Geschichte des Begriffs und der Akademisierung
Der Begriff "akademisch" leitet sich vom griechischen "Akademeia" ab, einem Hain bei Athen, wo Platon im 4. Jahrhundert v. Chr. seine philosophische Schule gründete. Im Mittelalter entstanden Universitäten wie die Universität Bologna (1088) und die Universität Paris (1150), die als Zentren des akademischen Lebens fungierten. Hier wurden Theologie, Philosophie, Medizin und Recht gelehrt.
"Platons Schule galt der Ausbildung späterer Politiker, aber auch dem freien Denken. Die Akademie war eine Lebensweise. Denn Bildung ist ja nicht etwas, das man in eine Person wie in einen Topf hineinschüttet; sie ist Formung, Kultivierung der Person und das braucht Zeit. Aristoteles soll 17 Jahre in Platons Akademie verbracht haben, bevor er fortzog, um Alexander den Großen zu unterrichten." [^Rettet die Akademie]
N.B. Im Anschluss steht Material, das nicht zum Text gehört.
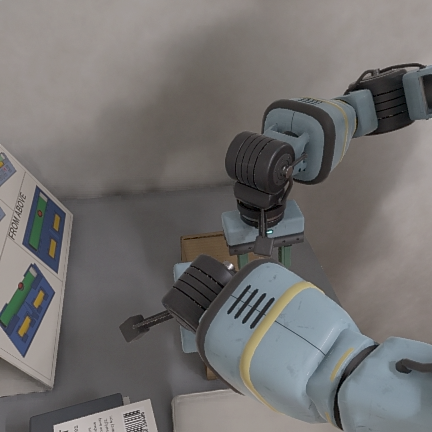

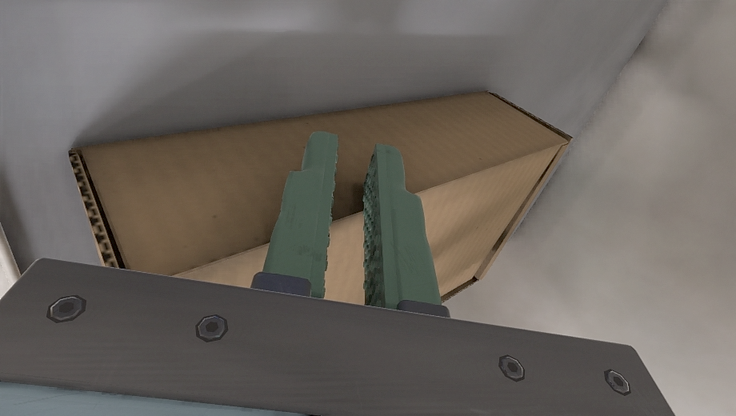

Mit der Renaissance erlebten die Wissenschaften eine Wiederbelebung. Im 17. und 18. Jahrhundert brachte die Aufklärung weitere Fortschritte, und wissenschaftliche Akademien wurden gegründet. In Deutschland gilt die Einheit von Forschung und Lehre als zentrales Prinzip des modernen Hochschulsystems. Es geht zurück auf Wilhelm von Humboldt im 19. Jahrhundert. Forschung und Lehre sollten eng miteinander verknüpft sein, um eine umfassende akademische Bildung zu gewährleisten. Der Schwerpunkt der Bildung wurde auf die Anwendung um Umsetzung wissenschaftlicher Arbeitsweisen gelegt.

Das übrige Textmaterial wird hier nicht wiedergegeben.